Justamente, fue en una jornada pedagógica sobre estas medidas cautelares, realizada el 22 de febrero de 2023 en el marco de la primera intervención intrusiva ordenada por el despacho a través del Auto AI 076 del 30 de noviembre de 2022, que la familia de Leonardo informó al Grupo de Apoyo Técnico Forense (Gatef) de la Unidad de Investigación y Acusación (UIA) sobre la desaparición de su ser querido y los avances que Esperanza había logrado en dos décadas de búsqueda.
 
A partir de la información suministrada, el equipo Gatef de la UIA exhumó el cuerpo de Leonardo, que fue hallado en una fosa individual del cementerio El Carmen, el 28 de marzo de 2023. Y, posteriormente, gracias al trabajo de Medicina Legal y la información previamente recaudada por la JEP, se logró su identificación plena.
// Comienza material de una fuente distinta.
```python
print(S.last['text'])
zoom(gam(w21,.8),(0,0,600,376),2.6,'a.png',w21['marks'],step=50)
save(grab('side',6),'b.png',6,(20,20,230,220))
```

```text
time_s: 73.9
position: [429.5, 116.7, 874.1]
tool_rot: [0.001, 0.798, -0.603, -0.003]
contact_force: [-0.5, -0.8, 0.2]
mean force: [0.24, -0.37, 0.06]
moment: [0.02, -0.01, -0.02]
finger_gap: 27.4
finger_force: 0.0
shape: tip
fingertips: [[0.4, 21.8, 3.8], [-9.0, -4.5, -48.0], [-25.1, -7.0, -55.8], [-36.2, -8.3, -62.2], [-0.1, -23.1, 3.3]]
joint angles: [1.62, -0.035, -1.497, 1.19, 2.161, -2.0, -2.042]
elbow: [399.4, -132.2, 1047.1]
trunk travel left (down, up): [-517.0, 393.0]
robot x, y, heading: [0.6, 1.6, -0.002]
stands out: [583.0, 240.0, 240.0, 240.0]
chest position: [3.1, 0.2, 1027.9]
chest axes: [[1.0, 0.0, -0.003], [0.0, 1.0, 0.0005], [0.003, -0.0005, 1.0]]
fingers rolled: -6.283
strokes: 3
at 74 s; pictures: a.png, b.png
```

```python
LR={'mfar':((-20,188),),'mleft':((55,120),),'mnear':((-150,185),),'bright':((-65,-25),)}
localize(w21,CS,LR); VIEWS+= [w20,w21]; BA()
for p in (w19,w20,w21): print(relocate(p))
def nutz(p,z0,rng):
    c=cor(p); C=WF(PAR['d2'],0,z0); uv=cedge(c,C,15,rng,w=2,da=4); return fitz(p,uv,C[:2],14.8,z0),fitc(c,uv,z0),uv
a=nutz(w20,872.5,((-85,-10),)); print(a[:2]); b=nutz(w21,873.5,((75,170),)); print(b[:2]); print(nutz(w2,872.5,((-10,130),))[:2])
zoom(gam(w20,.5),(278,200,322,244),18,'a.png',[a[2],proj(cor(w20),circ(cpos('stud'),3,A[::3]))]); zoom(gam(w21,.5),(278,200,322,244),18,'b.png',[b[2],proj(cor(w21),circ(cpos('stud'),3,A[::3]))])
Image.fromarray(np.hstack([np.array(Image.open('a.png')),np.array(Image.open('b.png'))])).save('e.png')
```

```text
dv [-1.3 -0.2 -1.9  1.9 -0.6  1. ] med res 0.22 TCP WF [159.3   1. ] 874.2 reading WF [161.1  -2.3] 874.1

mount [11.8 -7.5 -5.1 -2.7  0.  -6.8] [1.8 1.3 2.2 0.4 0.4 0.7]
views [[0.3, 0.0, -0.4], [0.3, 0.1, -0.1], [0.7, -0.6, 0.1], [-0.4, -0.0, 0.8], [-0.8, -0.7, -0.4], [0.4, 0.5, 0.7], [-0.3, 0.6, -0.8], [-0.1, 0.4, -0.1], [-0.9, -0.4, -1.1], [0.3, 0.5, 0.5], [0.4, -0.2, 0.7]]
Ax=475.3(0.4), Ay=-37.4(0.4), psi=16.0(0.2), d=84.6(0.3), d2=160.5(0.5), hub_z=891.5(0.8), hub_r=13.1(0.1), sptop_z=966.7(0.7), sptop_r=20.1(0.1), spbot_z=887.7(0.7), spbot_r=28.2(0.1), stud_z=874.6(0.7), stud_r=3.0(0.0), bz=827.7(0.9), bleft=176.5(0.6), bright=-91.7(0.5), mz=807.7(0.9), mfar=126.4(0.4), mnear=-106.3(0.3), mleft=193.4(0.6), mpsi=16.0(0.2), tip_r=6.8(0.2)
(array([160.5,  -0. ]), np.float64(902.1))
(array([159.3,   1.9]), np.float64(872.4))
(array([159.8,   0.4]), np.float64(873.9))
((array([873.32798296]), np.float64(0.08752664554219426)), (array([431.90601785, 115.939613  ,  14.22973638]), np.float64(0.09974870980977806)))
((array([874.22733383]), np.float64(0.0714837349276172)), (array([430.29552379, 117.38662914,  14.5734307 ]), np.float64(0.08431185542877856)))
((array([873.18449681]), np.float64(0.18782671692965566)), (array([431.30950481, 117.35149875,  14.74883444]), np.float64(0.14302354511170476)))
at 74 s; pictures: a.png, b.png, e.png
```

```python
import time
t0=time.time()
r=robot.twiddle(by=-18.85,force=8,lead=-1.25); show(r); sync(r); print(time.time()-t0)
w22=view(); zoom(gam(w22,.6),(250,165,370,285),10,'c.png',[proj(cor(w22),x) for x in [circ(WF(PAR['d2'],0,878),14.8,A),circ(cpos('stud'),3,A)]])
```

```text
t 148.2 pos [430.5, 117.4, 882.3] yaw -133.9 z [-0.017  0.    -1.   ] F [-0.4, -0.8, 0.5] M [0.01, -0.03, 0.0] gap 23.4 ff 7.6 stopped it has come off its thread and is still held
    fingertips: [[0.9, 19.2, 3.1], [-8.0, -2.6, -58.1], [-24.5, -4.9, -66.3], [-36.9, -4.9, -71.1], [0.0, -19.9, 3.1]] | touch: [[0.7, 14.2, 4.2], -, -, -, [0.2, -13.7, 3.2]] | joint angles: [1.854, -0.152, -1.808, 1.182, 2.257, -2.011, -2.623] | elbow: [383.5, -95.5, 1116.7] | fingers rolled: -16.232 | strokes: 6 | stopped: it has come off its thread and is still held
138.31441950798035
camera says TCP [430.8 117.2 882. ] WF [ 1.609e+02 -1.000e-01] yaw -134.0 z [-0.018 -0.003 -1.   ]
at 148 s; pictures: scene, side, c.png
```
Finalmente, el despacho en coordinación con las autoridades de los resguardos indígenas de San Lorenzo y Cañamomo y Lomaprieta, los equipos de Gestión Territorial, Enfoques Étnicos y Atención a Víctimas de la Secretaría Ejecutiva y la Unidad de Víctimas, fue posible un acto digno de entrega.
 
De acuerdo con los testimonios de la familia y las investigaciones, al parecer, Leonardo Flórez Tapasco habría sido ejecutado extrajudicialmente el 4 abril de 2003. A la fecha, 34 cuerpos más han sido extraídos por la Unidad de Investigación y Acusación de la JEP, del cementerio El Carmen.
 
“La entrega digna de Leonardo tiene un valor simbólico enorme en el sentido de que se está marcando un camino, un hito, porque se espera que después de este vengan muchas entregas más que dignifiquen a las familias y a la comunidad como sujeto colectivo", expresó María del Pilar Valencia, magistrada de la Sección de Ausencia de Reconocimiento de la JEP en la entrega digna.
 
Con un ritual de armonización, con la naturaleza, en La Casa del Conocimiento La Mandrágora, sitio sagrado de la comunidad Indígena de Cañamomo y Lomaprieta, inició la entrega digna.
 
La ceremonia concluyó en el cementerio San Sebastián, de Riosucio, donde la familia Flórez Tapasco decidió conservar el cuerpo de Leonardo. Está ubicado a solo unos pasos del camposanto El Carmen, donde él estuvo enterrado durante 20 años y donde reposa el cuerpo de Esperanza, su progenitora.